The modernism tower was... Interesting. I'll admit, modernism is not my cup of tea, but I did enjoy the Warhol and reading those funny interactive pieces of art with random sentences strewn together.

Overall, while the National Gallery has a richer collection of European art, the AGO delivers more 'blockbusters'. Now whether this is a good thing, or a bad thing is up to you. I enjoyed it, but left slightly unimpressed.

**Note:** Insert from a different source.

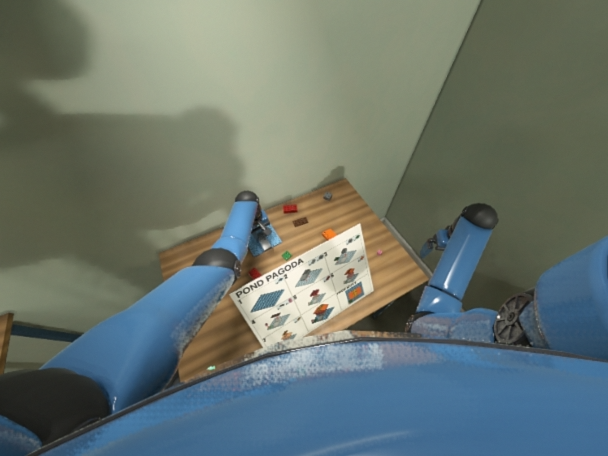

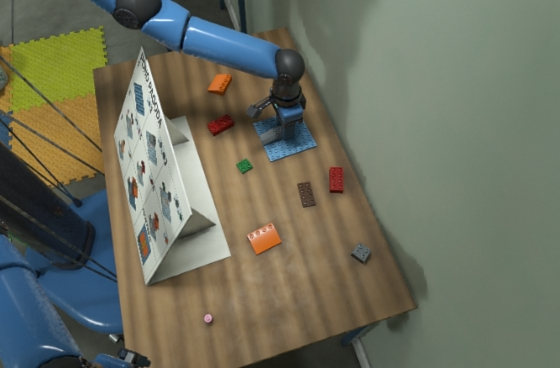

I saw one of the UT members there... Saw his pic somewhere on the forum, but recognized him instantly at the gallery.
 
Do people still expect major galleries to only display their works in strict chronological order, though? The AGO began to abandon that severe approach decades ago. There are interventions of contemporary art throughout the European historical galleries - a couple of films by Kara Walker in gallery 119 near the Brueghels, for instance; a campy Kent Monkman Laocoon in gallery 238 next to colonial era canvases; an upside-down Rodney Graham photograph of a tree next to an Emily Car tree painting in gallery 228, etc. The ROM does much the same thing, using contemporary art as an entry point to their historical collections. They mix and match cultural objects with chunks of rock in their new Minerals gallery, too, to show how pigments derived fom the natural world were used to decorate dinnerware.

The European galleries haven't been arranged by donors, apart from the huge Thomson bequest and the Henry Moore gallery that was set up in the 1970s. As you indicate, there are separate themed European galleries for Italian baroque, 17th century Flemish and Dutch, French impressionism ( contrasted with salon paintings ), women in art, still life, the nuclear age etc. The European galleries surrounding the Walker Court have been named after donors, though - Frank Wood, for instance, who gave them some real beauties.

http://en.wikipedia.org/wiki/Frank_P._Wood

The Italian broad with the red hair was the famous Marchesa Casati, painted by Augustus John, referred to earlier on this thread. There's another paining by John - in gallery 123 which features women in art and women artists.
 
LMFAO, like i said in the Murano thread, that building is everywhere:(

EDIT: Should this go to the Buildings and Architecture section, as it is completed, with all the galleries installed?
 
The blue looks... strange. I was convinced that it was some sort of protective coating which would be removed eventually. That and the boxy junk on top of the main box just looks a bit clunky to me.
 
Couldn't agree more! When the cladding was going up...I couldn't figure out which was the supportive cladding(ie.that could be peeled away as suggested - I think it was silverish) and which was the actual cladding (blue). Becuase of the texture it does look like the blue backing to support some future cladding. Should have gone with a different shade of blue. Oh well.